Maka jangan heran jika kemudian hari ini kita mendapatkan fenomena “generasi tanpa nama”. Disebut demikian bukan berarti mereka adalah anonim atau “anonimus”. Justru ruang kebebasan mereka menggunakan nama-nama bukan pemberian dari orang tuanya atau nama-nama yang tertera pada identitas formal struktural seperti KTP atau paspor, menunjukkan bahwa mereka adalah generasi bebas tanpa nama ini.

Generasi ini adalah mereka yang ketika bergaul, berelasi dengan kemudian berhubungan dengan yang lain menggunakan nama yang berbeda sesuai dengan keinginannya.

Perlu ditekankan di sini bahwa generasi tanpa nama ini bukan mereka yang kita sebut sebagai penipu, yang menggunakan nama palsu untuk mengelabui seseorang. Sebab penggunaan nama alias biasanya dipergunakan untuk kebutuhan ekspresi dan fungsi dari hubungan hubungan mereka di dunia virtual atau di ruang digital.  

Beberapa waktu yang lalu kita dihebohkan dengan “Project Metaverse”. Meski  oleh banyak pihak disimpulkan proyek ini sudah berakhir, namun kemudian realitas lain bisa kita baca terutama pada orang sudah cukup terbiasa menggunakan avatar dalam identitas di dunia maya ini. Dengan avatar yang banyak tersedia, mereka merasa bahwa avatar-avatar itu adalah referensi diri ketika mereka melakukan hubungan-hubungan social-virtual di ruang tersebut. Mereka bebas menggunakan banyak avatar sesuai dengan dan kebutuhannya.

Pada ruang itu, budaya penggunaan identitas yang banyak berbasis AI itu menjadi biasa.

Kemudian dari sini bisa kita tarik suatu kesimpulan bahwa di masa mendatang bahwa jika ruang digital itu kemudian bisa memberikan pendapatan, maka kemudian tidak perlu heran jika akhirnya kita akan berhubungan dengan banyak nickname atau nama-nama alias, yang itu harus disadari sebagai sebuah realitas sosial.
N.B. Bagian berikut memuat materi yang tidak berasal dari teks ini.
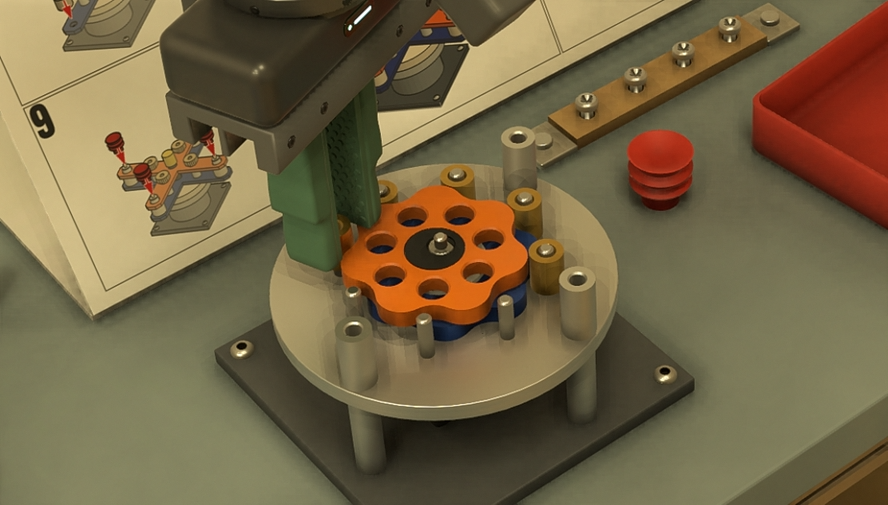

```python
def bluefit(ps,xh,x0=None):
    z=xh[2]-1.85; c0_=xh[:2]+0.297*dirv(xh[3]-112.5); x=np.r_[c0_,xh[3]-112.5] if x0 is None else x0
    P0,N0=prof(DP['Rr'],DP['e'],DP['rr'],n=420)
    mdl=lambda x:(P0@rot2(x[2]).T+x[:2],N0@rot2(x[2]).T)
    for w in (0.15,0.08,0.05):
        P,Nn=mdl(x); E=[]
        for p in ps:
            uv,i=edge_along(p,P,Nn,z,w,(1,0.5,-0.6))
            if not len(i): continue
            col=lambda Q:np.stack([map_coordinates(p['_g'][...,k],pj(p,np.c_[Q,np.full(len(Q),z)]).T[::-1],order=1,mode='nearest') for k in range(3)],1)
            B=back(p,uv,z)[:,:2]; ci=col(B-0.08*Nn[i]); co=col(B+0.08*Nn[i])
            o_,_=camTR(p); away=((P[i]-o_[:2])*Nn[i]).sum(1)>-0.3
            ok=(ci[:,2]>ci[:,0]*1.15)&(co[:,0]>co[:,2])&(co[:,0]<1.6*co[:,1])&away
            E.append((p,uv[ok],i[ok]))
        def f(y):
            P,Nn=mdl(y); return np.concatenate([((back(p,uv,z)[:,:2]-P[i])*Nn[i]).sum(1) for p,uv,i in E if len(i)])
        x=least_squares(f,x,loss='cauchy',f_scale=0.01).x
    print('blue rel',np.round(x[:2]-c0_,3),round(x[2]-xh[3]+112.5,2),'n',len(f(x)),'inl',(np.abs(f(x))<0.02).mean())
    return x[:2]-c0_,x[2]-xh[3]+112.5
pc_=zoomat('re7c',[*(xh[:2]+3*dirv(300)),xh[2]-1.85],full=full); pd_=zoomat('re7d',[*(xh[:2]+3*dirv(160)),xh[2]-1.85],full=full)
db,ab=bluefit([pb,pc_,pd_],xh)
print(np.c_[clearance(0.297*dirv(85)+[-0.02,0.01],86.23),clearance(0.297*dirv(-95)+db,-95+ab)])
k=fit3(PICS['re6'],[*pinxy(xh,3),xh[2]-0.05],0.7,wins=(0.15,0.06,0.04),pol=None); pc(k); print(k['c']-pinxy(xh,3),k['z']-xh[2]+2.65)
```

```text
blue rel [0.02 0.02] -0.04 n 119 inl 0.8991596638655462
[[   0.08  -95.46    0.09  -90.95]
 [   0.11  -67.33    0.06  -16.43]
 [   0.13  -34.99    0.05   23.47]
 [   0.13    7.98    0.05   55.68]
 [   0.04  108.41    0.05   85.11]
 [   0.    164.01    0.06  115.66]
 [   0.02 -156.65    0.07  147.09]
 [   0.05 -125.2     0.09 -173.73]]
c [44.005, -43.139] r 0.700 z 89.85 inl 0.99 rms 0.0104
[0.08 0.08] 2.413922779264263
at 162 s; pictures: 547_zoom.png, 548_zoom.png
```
Pada ruang ini pula, kita akan mendapatkan model relasi yang lebih demokratis, bebas, dan (mungkin) setara. Sebab hubungan-hubungan tidak lagi didasarkan kepada siapa dia, anak siapa, sekolah di mana, dari keluarga kelas apa, dan sebagainya.
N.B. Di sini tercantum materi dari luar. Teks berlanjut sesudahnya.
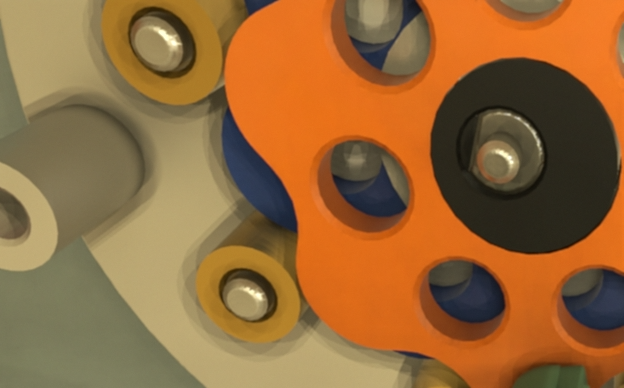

Identitas berbasis budaya yang selama ini kita kenal perlahan akan tergantikan dengan hal lain, seperti: kemampuan apa yang dimiliki olehnya, sehingga dia pantas untuk mendapatkan nickname dan reputasi serta kesempatan untuk berhubungan dengan komunitas serta eksis di dalamnya. Selamat Datang di “Generasi Tanpa Nama”.